Canadian visual artist (born 1977)

Kyle Herranen (born July 5, 1977) is a Canadian visual artist. He studied Traditional Animation at Sheridan College in Oakville, Ontario (1997) before earning a Bachelor of Fine Arts at York University in Toronto (2004) and receiving his Master of Fine Arts from the University of Regina in Regina, Saskatchewan (2008). Herranen lives and works in Regina, Saskatchewan, Canada.

== Work ==

The artist is an interdisciplinary artist that produces a range of work including: installation art, painting, photography, performance, and sculpture.

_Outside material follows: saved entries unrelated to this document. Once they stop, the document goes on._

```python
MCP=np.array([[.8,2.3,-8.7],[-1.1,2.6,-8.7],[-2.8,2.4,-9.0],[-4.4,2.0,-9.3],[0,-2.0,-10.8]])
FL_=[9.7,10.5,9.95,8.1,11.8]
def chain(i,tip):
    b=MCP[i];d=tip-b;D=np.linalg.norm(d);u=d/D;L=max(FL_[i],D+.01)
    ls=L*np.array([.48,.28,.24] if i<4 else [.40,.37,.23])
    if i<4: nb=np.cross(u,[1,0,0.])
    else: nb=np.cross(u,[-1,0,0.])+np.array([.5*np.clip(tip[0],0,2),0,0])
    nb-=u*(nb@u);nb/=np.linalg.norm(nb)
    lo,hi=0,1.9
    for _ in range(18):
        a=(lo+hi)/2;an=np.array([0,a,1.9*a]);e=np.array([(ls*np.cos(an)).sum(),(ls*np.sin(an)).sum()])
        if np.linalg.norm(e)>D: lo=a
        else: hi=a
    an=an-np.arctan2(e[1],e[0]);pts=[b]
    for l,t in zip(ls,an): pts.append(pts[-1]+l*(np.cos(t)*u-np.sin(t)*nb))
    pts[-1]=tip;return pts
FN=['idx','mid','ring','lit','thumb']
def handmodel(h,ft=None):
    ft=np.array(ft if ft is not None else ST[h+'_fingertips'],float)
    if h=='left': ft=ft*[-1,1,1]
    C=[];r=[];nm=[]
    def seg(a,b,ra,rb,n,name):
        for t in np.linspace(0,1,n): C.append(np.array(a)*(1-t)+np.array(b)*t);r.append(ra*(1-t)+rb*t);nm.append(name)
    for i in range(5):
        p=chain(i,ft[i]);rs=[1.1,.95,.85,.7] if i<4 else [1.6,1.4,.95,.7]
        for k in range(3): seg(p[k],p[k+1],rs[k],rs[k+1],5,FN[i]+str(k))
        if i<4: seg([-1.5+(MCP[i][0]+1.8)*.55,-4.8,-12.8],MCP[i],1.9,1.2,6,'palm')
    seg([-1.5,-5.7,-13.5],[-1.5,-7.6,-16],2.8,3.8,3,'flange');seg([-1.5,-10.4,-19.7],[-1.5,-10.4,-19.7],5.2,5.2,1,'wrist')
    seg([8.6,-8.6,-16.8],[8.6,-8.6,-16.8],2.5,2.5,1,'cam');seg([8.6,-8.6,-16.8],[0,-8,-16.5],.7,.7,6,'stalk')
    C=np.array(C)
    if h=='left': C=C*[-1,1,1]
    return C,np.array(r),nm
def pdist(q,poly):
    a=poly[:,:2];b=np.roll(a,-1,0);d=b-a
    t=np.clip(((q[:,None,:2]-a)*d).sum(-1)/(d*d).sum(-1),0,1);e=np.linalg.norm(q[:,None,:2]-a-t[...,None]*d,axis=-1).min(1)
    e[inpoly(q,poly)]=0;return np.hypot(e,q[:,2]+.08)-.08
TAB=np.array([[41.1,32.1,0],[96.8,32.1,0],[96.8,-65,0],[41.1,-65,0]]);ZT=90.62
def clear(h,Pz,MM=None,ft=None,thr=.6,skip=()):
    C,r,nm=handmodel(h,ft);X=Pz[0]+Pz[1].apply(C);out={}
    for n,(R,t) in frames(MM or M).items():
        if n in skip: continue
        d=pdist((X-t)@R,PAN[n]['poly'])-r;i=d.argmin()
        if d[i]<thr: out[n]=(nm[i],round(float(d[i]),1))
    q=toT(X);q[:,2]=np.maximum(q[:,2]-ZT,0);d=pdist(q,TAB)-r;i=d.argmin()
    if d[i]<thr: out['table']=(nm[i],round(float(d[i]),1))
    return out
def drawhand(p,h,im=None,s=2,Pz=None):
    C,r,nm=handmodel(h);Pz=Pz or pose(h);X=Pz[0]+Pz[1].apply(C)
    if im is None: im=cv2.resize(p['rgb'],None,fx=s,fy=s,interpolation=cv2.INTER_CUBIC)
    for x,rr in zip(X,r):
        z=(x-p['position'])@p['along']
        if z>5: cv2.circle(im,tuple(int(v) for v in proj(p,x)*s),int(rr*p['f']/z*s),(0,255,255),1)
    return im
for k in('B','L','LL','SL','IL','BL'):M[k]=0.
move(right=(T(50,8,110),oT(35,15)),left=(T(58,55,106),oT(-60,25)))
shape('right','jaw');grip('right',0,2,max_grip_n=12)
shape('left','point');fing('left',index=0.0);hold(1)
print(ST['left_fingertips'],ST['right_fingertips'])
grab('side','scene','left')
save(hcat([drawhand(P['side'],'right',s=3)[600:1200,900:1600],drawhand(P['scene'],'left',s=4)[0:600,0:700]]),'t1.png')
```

His work is invested in notions and concepts of material. Using materials as signifiers, he subtly interrogates hierarchical and dichotomous categories, including urban and rural, public and private, real and representational, masculine and feminine, modern and contemporary. Kyle was included in Mind the Gap!, a National touring exhibition. In the fall of 2012 Galleries West named Kyle one of Canada's "Who's Who of Collectable Artists". Herranen has exhibited both provincially and nationally, and his art is featured in corporate, private and public collections across Canada, the United States, and the United Kingdom including the Mosaic Corporation, the City of Regina, and the Dunlop Art Gallery. In 2014 he was commissioned by the Canadian Department of Foreign Affairs, Trade and Development to represent the Province of Saskatchewan for a project at Canada House in London, UK.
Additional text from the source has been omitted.